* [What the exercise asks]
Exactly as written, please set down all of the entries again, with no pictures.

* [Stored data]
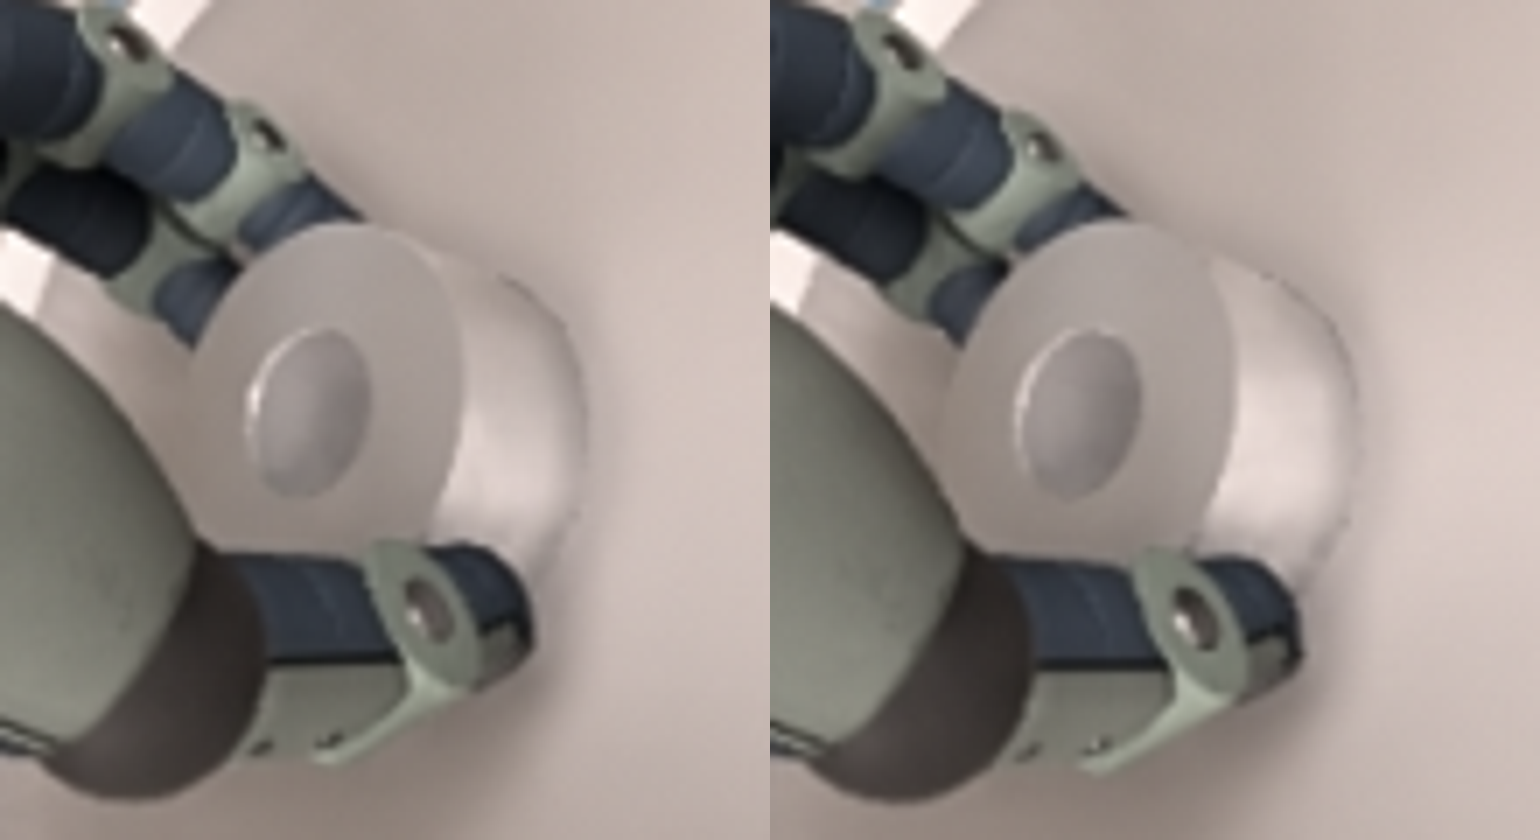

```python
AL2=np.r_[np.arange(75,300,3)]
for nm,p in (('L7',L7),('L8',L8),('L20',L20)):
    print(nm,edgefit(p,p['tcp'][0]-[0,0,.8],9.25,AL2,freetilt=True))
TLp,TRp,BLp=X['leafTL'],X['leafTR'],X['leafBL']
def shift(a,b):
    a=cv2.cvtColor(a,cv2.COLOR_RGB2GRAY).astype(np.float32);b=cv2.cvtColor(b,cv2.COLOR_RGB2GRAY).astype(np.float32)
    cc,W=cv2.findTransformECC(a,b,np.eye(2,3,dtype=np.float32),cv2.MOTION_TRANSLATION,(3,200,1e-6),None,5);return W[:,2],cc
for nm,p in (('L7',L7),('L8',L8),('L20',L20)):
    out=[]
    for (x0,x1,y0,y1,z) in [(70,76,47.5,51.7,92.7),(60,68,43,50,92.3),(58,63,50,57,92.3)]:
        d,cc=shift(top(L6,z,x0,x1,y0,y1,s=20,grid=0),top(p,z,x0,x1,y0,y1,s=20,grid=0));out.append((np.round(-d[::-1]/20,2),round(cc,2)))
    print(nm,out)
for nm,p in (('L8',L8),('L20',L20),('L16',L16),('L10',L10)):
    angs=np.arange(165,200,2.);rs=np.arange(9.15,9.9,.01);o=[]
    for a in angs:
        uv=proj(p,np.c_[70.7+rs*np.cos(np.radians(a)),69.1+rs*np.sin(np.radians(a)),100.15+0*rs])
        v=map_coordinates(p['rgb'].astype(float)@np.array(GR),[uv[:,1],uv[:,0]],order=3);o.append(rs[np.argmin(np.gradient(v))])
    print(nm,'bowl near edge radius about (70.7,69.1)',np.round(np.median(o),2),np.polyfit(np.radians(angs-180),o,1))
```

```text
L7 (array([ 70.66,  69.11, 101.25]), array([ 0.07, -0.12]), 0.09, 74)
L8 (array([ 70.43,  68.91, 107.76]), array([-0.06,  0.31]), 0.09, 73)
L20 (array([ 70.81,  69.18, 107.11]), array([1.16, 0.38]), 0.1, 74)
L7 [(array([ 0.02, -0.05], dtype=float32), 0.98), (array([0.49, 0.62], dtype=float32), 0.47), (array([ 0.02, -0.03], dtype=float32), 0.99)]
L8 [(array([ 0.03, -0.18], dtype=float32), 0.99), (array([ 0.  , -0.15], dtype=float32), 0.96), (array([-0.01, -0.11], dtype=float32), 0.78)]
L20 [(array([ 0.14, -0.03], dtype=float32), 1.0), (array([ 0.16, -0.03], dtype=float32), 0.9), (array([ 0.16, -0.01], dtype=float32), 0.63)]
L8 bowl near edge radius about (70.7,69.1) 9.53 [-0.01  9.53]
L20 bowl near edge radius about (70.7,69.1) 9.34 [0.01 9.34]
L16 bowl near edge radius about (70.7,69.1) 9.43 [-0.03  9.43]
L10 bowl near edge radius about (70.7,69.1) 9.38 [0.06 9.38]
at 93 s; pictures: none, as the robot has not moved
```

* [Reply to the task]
```python
AL2=np.r_[np.arange(75,300,3)]
for nm,p in (('L7',L7),('L8',L8),('L20',L20)):
    print(nm,edgefit(p,p['tcp'][0]-[0,0,.8],9.25,AL2,freetilt=True))
TLp,TRp,BLp=X['leafTL'],X['leafTR'],X['leafBL']
def shift(a,b):
    a=cv2.cvtColor(a,cv2.COLOR_RGB2GRAY).astype(np.float32);b=cv2.cvtColor(b,cv2.COLOR_RGB2GRAY).astype(np.float32)
    cc,W=cv2.findTransformECC(a,b,np.eye(2,3,dtype=np.float32),cv2.MOTION_TRANSLATION,(3,200,1e-6),None,5);return W[:,2],cc
for nm,p in (('L7',L7),('L8',L8),('L20',L20)):
    out=[]
    for (x0,x1,y0,y1,z) in [(70,76,47.5,51.7,92.7),(60,68,43,50,92.3),(58,63,50,57,92.3)]:
        d,cc=shift(top(L6,z,x0,x1,y0,y1,s=20,grid=0),top(p,z,x0,x1,y0,y1,s=20,grid=0));out.append((np.round(-d[::-1]/20,2),round(cc,2)))
    print(nm,out)
for nm,p in (('L8',L8),('L20',L20),('L16',L16),('L10',L10)):
    angs=np.arange(165,200,2.);rs=np.arange(9.15,9.9,.01);o=[]
    for a in angs:
        uv=proj(p,np.c_[70.7+rs*np.cos(np.radians(a)),69.1+rs*np.sin(np.radians(a)),100.15+0*rs])
        v=map_coordinates(p['rgb'].astype(float)@np.array(GR),[uv[:,1],uv[:,0]],order=3);o.append(rs[np.argmin(np.gradient(v))])
    print(nm,'bowl near edge radius about (70.7,69.1)',np.round(np.median(o),2),np.polyfit(np.radians(angs-180),o,1))
```

```text
L7 (array([ 70.66,  69.11, 101.25]), array([ 0.07, -0.12]), 0.09, 74)
L8 (array([ 70.43,  68.91, 107.76]), array([-0.06,  0.31]), 0.09, 73)
L20 (array([ 70.81,  69.18, 107.11]), array([1.16, 0.38]), 0.1, 74)
L7 [(array([ 0.02, -0.05], dtype=float32), 0.98), (array([0.49, 0.62], dtype=float32), 0.47), (array([ 0.02, -0.03], dtype=float32), 0.99)]
L8 [(array([ 0.03, -0.18], dtype=float32), 0.99), (array([ 0.  , -0.15], dtype=float32), 0.96), (array([-0.01, -0.11], dtype=float32), 0.78)]
L20 [(array([ 0.14, -0.03], dtype=float32), 1.0), (array([ 0.16, -0.03], dtype=float32), 0.9), (array([ 0.16, -0.01], dtype=float32), 0.63)]
L8 bowl near edge radius about (70.7,69.1) 9.53 [-0.01  9.53]
L20 bowl near edge radius about (70.7,69.1) 9.34 [0.01 9.34]
L16 bowl near edge radius about (70.7,69.1) 9.43 [-0.03  9.43]
L10 bowl near edge radius about (70.7,69.1) 9.38 [0.06 9.38]
at 93 s; pictures: none, as the robot has not moved
```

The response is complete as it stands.